My nurturing of productive student-mentor relationships also rests on encouraging students to reconceptualize their careers as beginning when they set foot on campus rather than upon graduating. I dedicate considerable time in class to promoting undergraduate and graduate research opportunities, programs and fellowships, career workshops and fairs, and civic engagement projects, as well as on- and off-campus Chicana/o history events. Such discussions have proven invaluable for inspiring students to pursue and be accountable for a portfolio of experiences that energizes them to thrive within and beyond our academic major and the corridors of our campus. Nurturing a healthy awareness of, and interest in, the relationship among lessons learned in their families, neighborhoods, courses, and professional communities exposes students to the power of engagement that includes and builds on lessons learned within and beyond the classroom. It becomes easier for them to understand the generative potential of pursuing forms of engagement that align and advance their intellectual, professional, and personal growth and interests. Encouraging students to take individual and collective ownership of their education and career further elevates their own sense of relevance in pursuing opportunities that are reflective of the expansive world of approaches and challenges they may face and care about most.

Outside of the classroom, I use office hours and professional guidance to aid students in their professional development, from undertaking the investigation and writing of an original research project and paper to composing a curriculum vitae and personal statement. During the first two weeks of each academic quarter, I require students enrolled in my courses or under my mentorship to meet with me in groups of four to promote and implement an etiquette that familiarizes them with each other's perspectives, goals, and progress; my expectations; and the advantages of meeting to discuss their historical perspectives and questions with me in a friendly, yet thorough fashion.
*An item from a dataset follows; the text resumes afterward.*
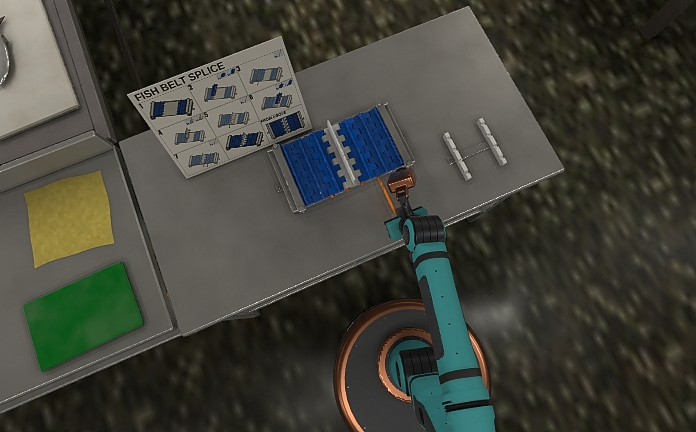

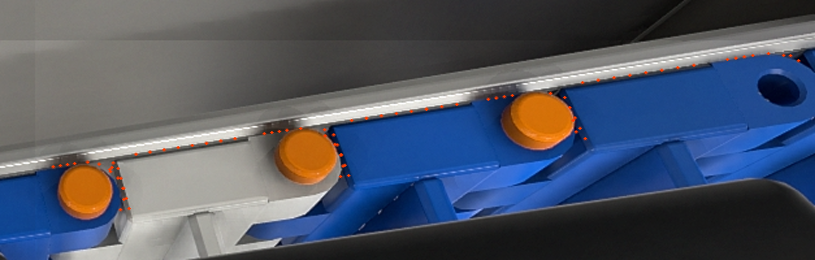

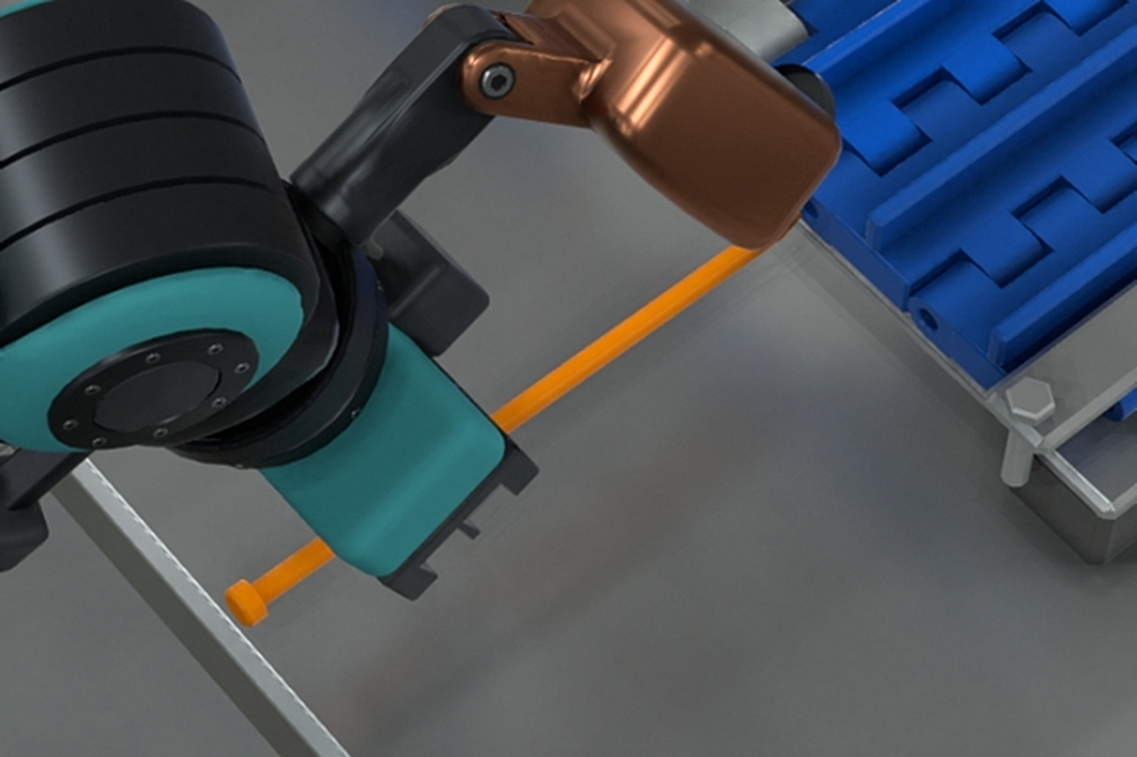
This initial group meeting makes it easier to convey or remind students that meeting during my office hours requires them to come prepared to discuss their specific questions, as well as use my written guides and other clearly delineated recommendations with the healthiest attitudes possible. I strive to honor my commitment to their education by pursuing office-hour meetings as conversations meant to address their concerns, as well as signifying a mutual understanding of the invaluable importance of this form of engagement.
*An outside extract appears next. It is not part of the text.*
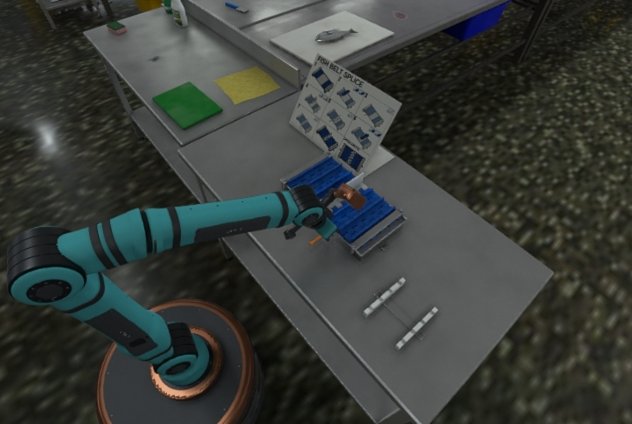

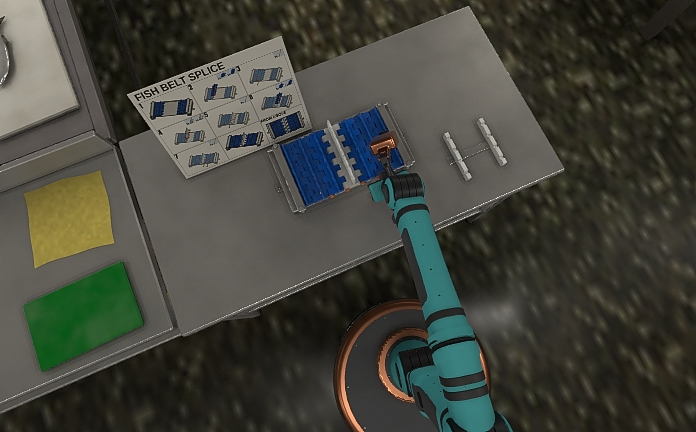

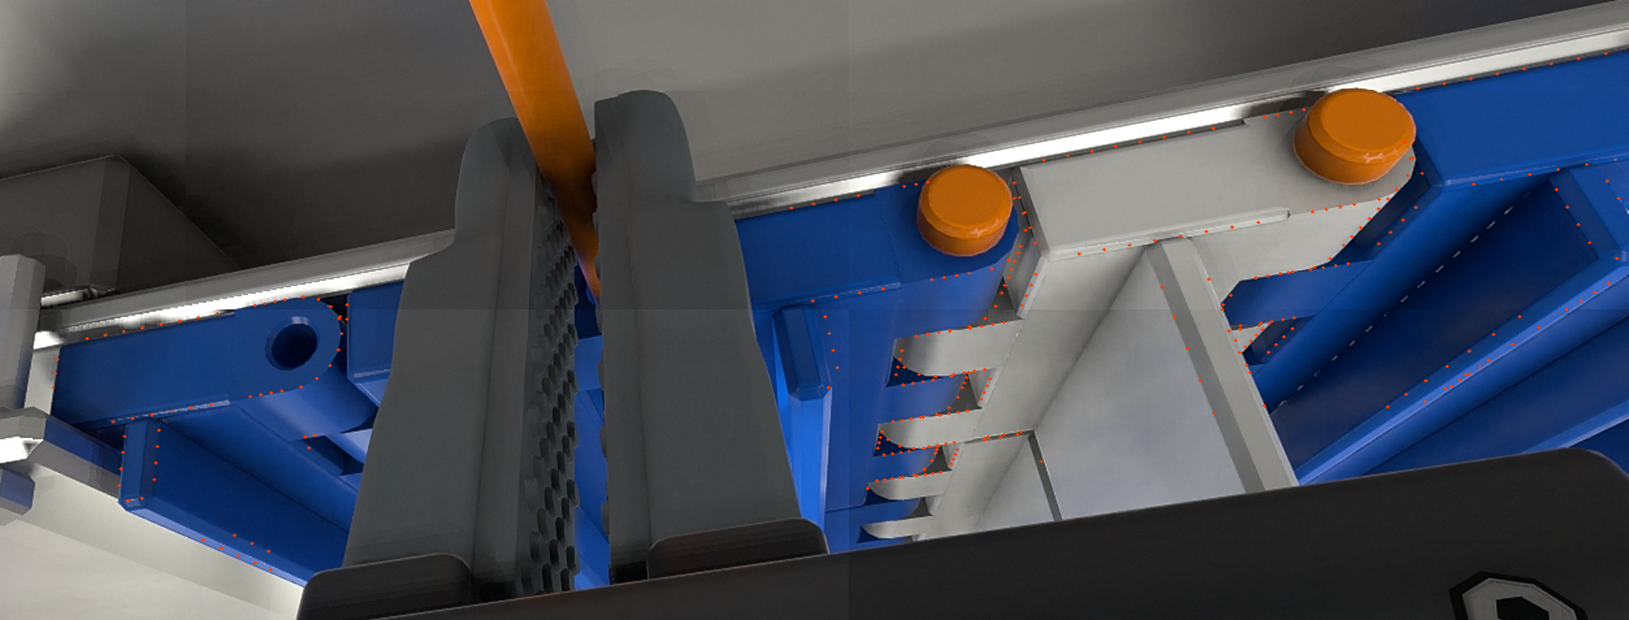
Encouraging students to consider office-hour meetings as an extension of their professionalization, but most urgently, a foundational component of our student-mentor relationship consistently inspires them to understand and value the importance of a shared sense of responsibility for these meetings and their outcomes. Such mutual sense of accountability has also made it easier to mentor students into participating during our course lecture meetings and/or research-related events proactively, and most importantly, with an attentiveness to innovation and preparedness. This combination of a shared healthy disposition, instructions in the form of how to guides, and goal-oriented conversations consistently has motivated students to express themselves, as well as impressed upon them that their education and careers are in their own hands. Students' growing self-confidence, preparedness, and strides also solidifies their resolve and, in turn, makes it easier to mentor them into taking themselves seriously as individuals invested in making Chicana/o history a meaningful source of knowledge and successful career paths.
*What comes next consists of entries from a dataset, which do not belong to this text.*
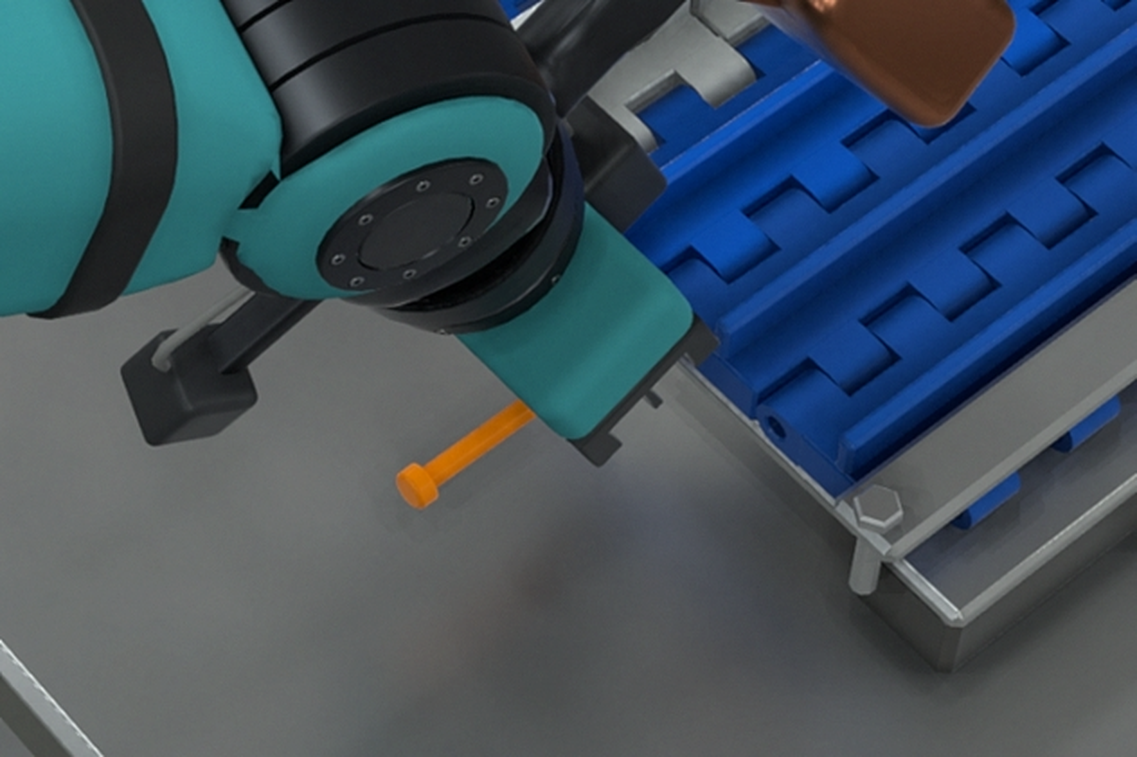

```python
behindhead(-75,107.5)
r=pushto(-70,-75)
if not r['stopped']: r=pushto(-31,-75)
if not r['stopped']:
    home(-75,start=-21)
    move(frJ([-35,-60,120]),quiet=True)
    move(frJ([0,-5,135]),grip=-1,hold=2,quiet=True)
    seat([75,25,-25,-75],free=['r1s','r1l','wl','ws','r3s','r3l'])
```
Finally, providing students with the opportunity to work closely with each other, with scholars from across different academic disciplines, and with individuals from their surrounding communities, as well as familiarizing them with the trajectories of fellow historians has enriched my mentorship of students immeasurably. Most recently, I have been working with a colleague in African American studies, visual studies, and cultural theory to train students to conduct their own research of the intergenerational and interracial continuities and relationships that connect African American and Chicana/o-Latina/o experiences as part of UCI's Multi-Disciplinary Design Project. This research team project has afforded me the opportunity to provide students with the experience of working as a team alongside students and faculty dedicated and excited to learn from each other, and from a diversity of primary and secondary sources, as well as distinct approaches toward investigating and rendering history. Having this comparative, interdisciplinary, and relational research team model in place, making it accessible to students, and sharing our historical findings with our campus and local high school students and teachers creates the kind of on- and off-campus presence and visibility that encourages students to envision and pursue collaboration across academic disciplines, spaces, and communities in order to advance inroads within and beyond our campus and their careers at UCI.

My commitment to mentoring students through a generative team model is part of a vision for working together as scholars determined to reach the widest audience possible. It has inspired me to develop and share with students fellow historians' profiles with an emphasis on their professional trajectories, current historical research, and the lasting impact of their historical approaches and interpretations. Throughout the years, I've learned that mentoring students entails introducing them to the world of Chicana/o history through a rigorous yet humanizing approach that makes historical thinking less mysterious and more stimulating. Hence, making this field of inquiry, its practitioners, and the actors that drive historical interpretations more accessible to students is at the heart of my approach to mentorship for a life of learning.

Ana Elizabeth Rosas is an assistant professor of history and Chicana/o-Latina/o studies at the University of California, Irvine. She earned her doctorate in history from the University of Southern California in 2006.

Note

1. Lipsitz, George, "The Apotheosis of Glory: Surveying Social History," Journal of American History 81:2 (September 1994), 585–91.